2022 AP7 takes five years to circle the Sun under its current orbit, which at its closest point to Earth remain several million kilometers away.
The risk is therefore very small, but in case of a collision, an asteroid of that size "would have a devastating impact on life as we know it," said Sheppard. He explained that dust launched into the air would have a major cooling effect, provoking an "extinction event like hasn’t been seen on Earth in millions of years."
His team's results were published in the scientific journal The Astronomical Journal.
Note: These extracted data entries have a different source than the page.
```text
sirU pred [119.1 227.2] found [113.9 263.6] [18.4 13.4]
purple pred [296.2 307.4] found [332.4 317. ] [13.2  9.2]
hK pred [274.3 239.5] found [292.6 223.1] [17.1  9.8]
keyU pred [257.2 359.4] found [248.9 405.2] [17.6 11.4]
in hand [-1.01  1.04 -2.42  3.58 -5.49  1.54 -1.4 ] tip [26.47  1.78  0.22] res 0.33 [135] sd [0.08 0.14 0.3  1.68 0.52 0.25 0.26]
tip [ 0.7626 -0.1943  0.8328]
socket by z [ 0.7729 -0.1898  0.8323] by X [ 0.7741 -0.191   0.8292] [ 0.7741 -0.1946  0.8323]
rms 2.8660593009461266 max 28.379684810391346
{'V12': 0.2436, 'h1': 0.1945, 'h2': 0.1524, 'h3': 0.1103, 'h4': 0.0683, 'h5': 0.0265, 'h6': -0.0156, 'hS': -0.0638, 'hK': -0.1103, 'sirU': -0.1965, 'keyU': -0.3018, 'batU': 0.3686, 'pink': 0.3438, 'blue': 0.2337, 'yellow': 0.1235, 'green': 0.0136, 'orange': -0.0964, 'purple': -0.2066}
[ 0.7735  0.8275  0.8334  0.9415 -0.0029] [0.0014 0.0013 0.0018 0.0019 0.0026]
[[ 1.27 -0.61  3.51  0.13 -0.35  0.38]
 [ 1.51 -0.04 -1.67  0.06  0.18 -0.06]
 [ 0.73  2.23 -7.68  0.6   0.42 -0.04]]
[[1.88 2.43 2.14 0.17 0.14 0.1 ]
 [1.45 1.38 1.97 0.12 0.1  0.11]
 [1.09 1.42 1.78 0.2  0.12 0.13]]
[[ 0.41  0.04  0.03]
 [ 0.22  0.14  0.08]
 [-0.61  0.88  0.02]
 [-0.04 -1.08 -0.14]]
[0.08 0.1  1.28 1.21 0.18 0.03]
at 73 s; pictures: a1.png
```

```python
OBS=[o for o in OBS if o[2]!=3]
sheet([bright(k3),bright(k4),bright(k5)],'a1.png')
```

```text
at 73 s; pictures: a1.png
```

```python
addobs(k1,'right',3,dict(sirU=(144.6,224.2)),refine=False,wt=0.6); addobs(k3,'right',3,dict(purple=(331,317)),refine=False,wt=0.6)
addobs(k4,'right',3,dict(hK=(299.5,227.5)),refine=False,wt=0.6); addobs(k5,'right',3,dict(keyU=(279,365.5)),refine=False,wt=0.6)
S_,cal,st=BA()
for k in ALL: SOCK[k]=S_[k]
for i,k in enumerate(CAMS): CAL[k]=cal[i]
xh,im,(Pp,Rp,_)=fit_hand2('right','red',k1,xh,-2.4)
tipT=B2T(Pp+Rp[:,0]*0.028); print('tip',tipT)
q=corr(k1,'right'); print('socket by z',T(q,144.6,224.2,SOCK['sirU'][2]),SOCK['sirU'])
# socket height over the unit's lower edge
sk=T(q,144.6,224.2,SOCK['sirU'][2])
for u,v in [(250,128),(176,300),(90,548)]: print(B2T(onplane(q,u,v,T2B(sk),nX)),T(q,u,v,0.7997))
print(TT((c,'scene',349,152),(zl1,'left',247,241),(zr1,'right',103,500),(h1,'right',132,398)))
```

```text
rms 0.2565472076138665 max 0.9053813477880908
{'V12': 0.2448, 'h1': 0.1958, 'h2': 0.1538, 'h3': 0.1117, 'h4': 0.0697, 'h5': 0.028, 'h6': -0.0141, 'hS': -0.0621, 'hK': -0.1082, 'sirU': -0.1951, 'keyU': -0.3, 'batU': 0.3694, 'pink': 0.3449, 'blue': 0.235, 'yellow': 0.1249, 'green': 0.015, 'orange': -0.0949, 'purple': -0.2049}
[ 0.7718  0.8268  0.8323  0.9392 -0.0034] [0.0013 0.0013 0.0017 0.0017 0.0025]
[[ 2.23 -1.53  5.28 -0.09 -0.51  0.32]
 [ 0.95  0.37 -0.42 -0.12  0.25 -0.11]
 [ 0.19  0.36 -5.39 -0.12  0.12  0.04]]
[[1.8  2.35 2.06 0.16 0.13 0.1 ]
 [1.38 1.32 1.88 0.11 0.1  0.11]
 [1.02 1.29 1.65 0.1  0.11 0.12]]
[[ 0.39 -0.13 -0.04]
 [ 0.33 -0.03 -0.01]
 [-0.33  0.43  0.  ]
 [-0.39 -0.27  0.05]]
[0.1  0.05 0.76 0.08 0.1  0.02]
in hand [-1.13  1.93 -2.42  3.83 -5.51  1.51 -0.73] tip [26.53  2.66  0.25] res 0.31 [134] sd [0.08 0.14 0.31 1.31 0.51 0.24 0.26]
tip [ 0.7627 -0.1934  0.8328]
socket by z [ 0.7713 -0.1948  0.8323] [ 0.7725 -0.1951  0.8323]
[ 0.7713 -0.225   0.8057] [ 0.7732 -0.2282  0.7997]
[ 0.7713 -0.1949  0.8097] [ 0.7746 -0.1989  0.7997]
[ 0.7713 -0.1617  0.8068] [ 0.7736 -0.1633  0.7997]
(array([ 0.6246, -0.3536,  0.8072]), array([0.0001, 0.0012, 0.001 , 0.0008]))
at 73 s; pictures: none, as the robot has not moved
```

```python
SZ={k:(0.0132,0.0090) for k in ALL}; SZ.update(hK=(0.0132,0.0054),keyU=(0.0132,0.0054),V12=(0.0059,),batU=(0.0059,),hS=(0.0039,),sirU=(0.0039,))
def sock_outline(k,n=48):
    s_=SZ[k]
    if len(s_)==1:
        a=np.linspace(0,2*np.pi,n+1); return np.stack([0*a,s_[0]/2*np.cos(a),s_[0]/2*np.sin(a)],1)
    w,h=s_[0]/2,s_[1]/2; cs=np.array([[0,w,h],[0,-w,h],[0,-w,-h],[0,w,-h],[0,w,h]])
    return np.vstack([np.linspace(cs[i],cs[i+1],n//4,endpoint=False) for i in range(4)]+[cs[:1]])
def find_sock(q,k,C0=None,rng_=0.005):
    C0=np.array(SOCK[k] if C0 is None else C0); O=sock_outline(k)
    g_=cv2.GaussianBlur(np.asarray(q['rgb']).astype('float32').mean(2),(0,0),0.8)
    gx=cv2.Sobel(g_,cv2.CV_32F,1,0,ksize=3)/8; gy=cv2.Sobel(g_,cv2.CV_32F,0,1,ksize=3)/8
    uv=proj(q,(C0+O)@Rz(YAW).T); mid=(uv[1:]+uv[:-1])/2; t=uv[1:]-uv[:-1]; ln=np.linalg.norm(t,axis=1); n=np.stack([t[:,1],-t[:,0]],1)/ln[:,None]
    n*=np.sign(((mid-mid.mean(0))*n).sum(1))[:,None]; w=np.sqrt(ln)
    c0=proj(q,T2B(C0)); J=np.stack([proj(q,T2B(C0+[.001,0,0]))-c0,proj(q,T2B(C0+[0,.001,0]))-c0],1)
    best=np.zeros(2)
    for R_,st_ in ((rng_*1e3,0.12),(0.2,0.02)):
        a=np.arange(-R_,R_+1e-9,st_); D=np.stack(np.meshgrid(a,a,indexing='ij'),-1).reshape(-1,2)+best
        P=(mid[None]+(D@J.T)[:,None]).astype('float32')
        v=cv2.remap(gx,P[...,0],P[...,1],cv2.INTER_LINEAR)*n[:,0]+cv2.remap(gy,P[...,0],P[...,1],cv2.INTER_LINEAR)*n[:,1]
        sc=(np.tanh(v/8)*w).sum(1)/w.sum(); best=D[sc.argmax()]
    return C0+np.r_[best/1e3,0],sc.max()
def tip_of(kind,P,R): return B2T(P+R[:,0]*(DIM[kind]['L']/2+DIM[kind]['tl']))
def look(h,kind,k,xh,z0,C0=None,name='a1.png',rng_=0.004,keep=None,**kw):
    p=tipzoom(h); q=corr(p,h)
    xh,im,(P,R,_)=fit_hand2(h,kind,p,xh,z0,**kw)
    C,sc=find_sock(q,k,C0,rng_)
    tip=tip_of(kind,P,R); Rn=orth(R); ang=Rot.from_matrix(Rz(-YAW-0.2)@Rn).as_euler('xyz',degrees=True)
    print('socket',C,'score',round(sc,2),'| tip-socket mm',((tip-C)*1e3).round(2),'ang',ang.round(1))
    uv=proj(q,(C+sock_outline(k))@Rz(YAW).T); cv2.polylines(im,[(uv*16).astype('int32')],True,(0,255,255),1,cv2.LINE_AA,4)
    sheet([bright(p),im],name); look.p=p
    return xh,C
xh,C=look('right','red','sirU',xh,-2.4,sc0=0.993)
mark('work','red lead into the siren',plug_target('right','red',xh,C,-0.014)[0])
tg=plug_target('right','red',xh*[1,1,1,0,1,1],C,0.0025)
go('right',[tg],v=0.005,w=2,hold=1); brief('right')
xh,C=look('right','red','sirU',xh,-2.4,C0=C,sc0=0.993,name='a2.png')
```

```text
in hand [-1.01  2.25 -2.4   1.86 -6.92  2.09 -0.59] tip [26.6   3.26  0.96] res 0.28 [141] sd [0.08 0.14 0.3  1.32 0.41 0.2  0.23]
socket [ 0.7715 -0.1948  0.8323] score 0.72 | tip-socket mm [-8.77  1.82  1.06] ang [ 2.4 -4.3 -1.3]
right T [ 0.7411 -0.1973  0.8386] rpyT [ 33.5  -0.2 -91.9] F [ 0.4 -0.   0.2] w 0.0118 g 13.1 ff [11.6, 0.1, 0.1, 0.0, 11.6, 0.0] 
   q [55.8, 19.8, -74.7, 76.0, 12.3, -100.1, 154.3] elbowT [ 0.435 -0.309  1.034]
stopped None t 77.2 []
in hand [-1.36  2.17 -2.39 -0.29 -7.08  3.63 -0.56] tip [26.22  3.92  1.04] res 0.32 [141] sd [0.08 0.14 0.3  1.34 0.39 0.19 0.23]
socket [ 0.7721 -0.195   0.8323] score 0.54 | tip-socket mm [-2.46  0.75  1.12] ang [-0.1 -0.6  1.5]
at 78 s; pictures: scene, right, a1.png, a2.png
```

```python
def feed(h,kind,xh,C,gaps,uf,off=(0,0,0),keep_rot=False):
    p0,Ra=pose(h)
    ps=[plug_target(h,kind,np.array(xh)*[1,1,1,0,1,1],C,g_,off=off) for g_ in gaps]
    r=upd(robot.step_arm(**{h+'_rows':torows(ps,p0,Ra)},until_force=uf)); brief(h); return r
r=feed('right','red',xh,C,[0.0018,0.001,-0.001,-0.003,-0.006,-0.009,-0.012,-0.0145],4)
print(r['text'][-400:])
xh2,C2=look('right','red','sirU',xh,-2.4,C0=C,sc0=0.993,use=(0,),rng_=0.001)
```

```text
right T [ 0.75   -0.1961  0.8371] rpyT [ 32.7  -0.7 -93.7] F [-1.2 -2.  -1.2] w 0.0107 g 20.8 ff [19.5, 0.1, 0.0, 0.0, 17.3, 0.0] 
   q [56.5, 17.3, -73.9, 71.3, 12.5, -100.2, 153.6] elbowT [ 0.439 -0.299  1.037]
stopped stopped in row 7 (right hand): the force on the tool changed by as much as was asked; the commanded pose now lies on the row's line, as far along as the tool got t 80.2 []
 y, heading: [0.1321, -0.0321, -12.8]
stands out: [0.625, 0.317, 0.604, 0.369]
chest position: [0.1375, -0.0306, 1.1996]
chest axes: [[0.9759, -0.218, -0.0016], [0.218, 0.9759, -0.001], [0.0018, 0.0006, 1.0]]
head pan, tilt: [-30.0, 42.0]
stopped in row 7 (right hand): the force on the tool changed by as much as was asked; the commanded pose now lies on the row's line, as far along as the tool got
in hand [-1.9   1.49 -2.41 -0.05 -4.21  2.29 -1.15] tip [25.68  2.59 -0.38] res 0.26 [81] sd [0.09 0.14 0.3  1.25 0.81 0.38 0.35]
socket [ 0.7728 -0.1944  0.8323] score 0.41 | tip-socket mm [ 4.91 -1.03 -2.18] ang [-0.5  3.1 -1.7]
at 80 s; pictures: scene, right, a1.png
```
The two other asteroids pose no risk to Earth, but one is the closest asteroid to the Sun ever found.
Some 30,000 asteroids of all sizes -- including more than 850 larger than a kilometer wide -- have been catalogued in the vicinity of the Earth, earning them the label "Near Earth Objects" (NEOs). None of them threaten Earth for the next 100 years.
According to Sheppard, there are "likely 20 to 50 large NEOs left to find," but most are on orbits that put them in the Sun's glare.
In preparation for a future discovery of a more threatening object, NASA conducted a test mission in late September in which it collided a spacecraft with an asteroid, proving that it was possible to change its trajectory.